Raíces en el Desierto: La Huella de los Jesuitas en la Historia de Parras de Coahuila

 Hablar de Parras de la Fuente es evocar manantiales cristalinos, callejones empedrados y una tradición vitivinícola que hunde sus raíces en los albores del periodo virreinal. Sin embargo, detrás de este oasis en medio del semidesierto coahuilense se encuentra un protagonista clave: la Compañía de Jesús. La llegada de los jesuitas a finales del siglo XVI no solo transformó el paisaje espiritual de la región, sino que estructuró su economía, su cultura y su arquitectura para siempre.


Templo de San Ignacio de Loyola, una de las construcciones jesuitas más emblemáticas. Fuente: Photo Beto / Getty Images


Los Primeros Pasos: Exploración y Fundación (1594–1598)

Todo comenzó cuando los sacerdotes jesuitas Jerónimo Ramírez, Francisco de Arista y Juan Agustín de Espinosa llegaron al Valle de Parras atraídos por la abundancia de agua de sus manantiales y la presencia de vides silvestres. Era el año 1594. Al percatarse del potencial agrícola y la necesidad de evangelizar a los grupos locales —principalmente chichimecas y coahuiltecos—, sentaron las bases de una misión duradera.

El 18 de febrero de 1598, de manera oficial, el padre Juan Agustín de Espinosa, acompañado por el capitán Antón Martín Zapata, fundó la Misión de Santa María de las Parras. La colonización no fue sencilla debido a las tensiones con los nativos nómadas, lo que motivó la posterior llegada de familias tlaxcaltecas, quienes aportaron su experiencia agrícola avanzada y consolidaron el carácter definitivo del asentamiento.

Fe, Agricultura y el Nacimiento del Vino

A los jesuitas se les debe gran parte del impulso productivo del valle. Aprovechando las vides nativas y las técnicas europeas de cultivo que trajeron consigo, fomentaron la producción vinícola que hoy da identidad internacional al municipio. Convento, huertas y viñas comenzaron a coexistir en una simbiosis perfecta donde la producción de vino litúrgico y comercial se convirtió en el motor económico de la misión.
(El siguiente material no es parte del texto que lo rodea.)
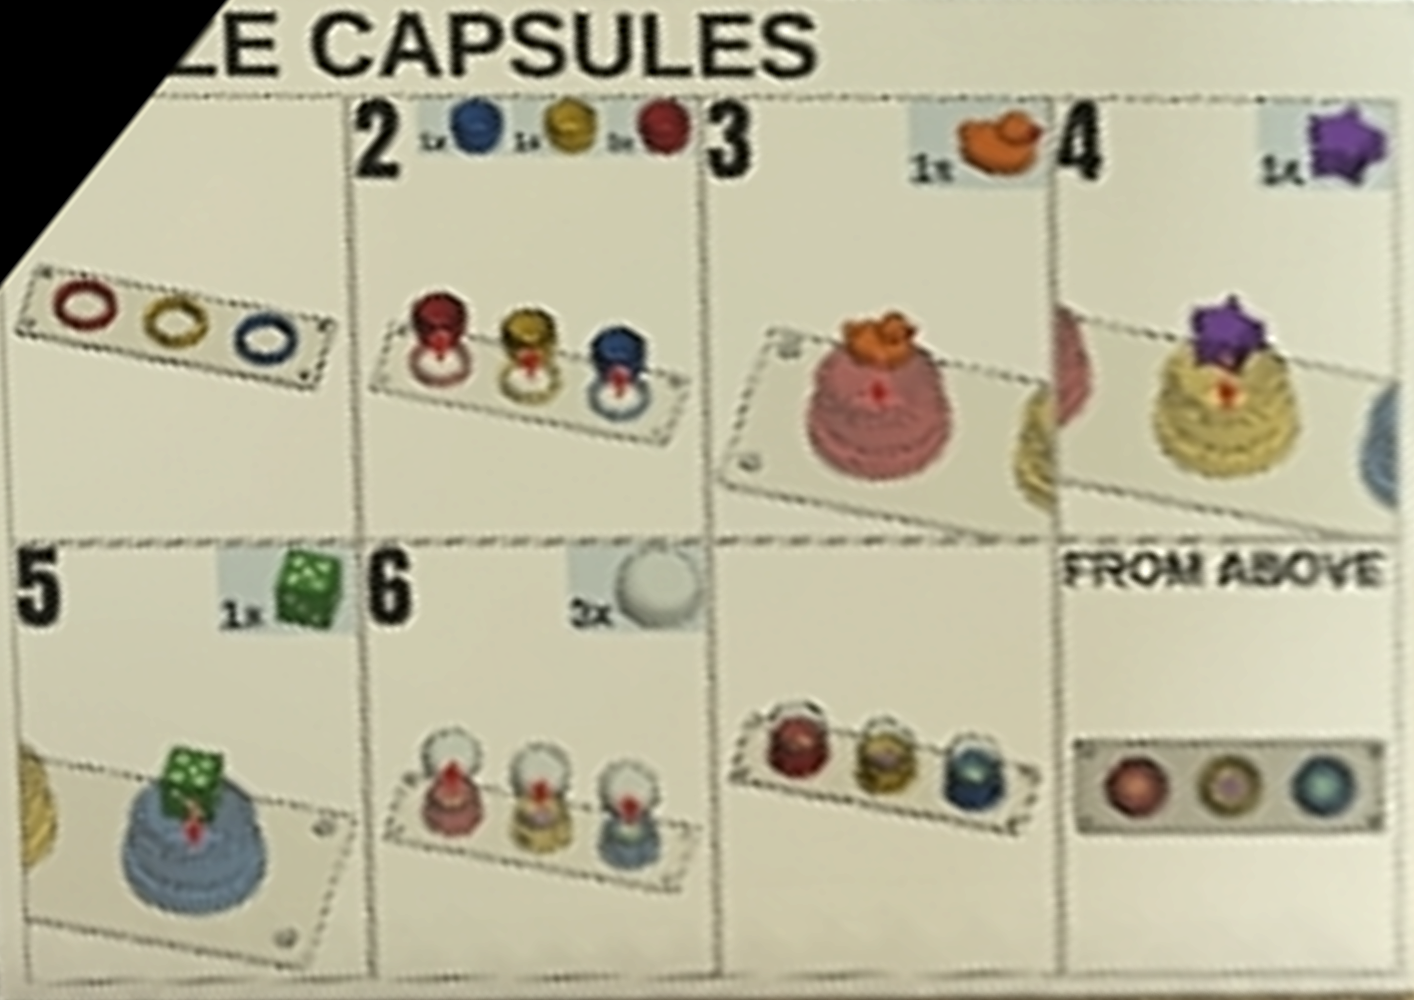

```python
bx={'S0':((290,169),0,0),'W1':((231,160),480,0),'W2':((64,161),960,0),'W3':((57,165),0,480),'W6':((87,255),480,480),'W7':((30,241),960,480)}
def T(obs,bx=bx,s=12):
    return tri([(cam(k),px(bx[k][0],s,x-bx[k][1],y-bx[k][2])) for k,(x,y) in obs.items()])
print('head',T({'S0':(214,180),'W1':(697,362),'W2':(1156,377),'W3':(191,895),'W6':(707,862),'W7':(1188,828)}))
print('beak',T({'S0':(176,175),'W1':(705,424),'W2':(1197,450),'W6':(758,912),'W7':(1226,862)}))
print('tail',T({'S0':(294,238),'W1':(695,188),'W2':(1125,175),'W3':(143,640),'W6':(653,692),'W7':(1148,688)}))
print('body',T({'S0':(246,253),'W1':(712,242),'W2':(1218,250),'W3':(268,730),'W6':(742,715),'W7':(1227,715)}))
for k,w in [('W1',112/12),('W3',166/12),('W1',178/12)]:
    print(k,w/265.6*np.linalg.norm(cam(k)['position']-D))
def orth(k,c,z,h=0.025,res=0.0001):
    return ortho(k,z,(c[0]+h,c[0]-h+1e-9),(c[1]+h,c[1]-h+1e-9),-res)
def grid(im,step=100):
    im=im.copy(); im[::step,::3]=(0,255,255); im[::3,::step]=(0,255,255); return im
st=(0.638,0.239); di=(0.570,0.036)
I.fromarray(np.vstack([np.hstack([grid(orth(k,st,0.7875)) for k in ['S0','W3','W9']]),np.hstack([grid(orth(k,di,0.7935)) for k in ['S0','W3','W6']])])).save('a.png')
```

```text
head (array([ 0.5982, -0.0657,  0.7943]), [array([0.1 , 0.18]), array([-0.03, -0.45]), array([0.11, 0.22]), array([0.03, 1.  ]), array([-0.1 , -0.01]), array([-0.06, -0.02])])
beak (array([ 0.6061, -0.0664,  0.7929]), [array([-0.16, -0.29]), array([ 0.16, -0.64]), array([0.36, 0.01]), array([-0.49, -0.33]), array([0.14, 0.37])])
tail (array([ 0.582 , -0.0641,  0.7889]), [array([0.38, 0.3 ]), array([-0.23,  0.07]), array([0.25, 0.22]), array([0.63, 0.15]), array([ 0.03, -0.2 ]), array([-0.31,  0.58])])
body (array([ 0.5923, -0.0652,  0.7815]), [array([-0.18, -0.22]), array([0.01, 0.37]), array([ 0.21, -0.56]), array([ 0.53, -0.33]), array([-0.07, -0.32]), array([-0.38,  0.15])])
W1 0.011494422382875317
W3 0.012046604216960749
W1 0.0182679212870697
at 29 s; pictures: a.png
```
Su modelo de evangelización combinaba la catequesis con la enseñanza de oficios, la construcción de acequias para canalizar el agua de los manantiales y el diseño de una traza urbana adaptada a la caprichosa geografía del terreno.

El Templo y el Real Colegio de San Ignacio de Loyola

Uno de los legados materiales más imponentes de esta época es el conjunto formado por el Templo y el Real Colegio de San Ignacio de Loyola. Construido con adobe y ladrillo, este espacio funcionó como centro de operaciones espirituales y educativas.

En su interior, las restauraciones han sacado a la luz delicados trazos de pintura mural del siglo XVII, testimonio silencioso del esplendor barroco norteño. Asimismo, los archivos resguardados en este complejo —como el histórico acervo documental que data de principios del siglo XVII— constituyen una de las fuentes más valiosas para entender no solo la historia de Parras, sino la dinámica colonial en el norte de México y el sur de Durango.

Un Legado que Perdura

Aunque la historia de la orden experimentó altibajos —incluyendo su expulsión de los dominios españoles en 1767 por orden del rey Carlos III—, la semilla plantada por los jesuitas en Parras nunca se extinguió.

Hoy en día, caminar por las calles de Parras de la Fuente es transitar por un museo vivo. Los canales de agua que serpentean por la ciudad, la tradición vitivinícola centenaria y la imponente arquitectura del periodo misional recuerdan que este oasis coahuilense debe gran parte de su existencia a aquellos hombres que, hace más de cuatro siglos, decidieron echar raíces en el desierto.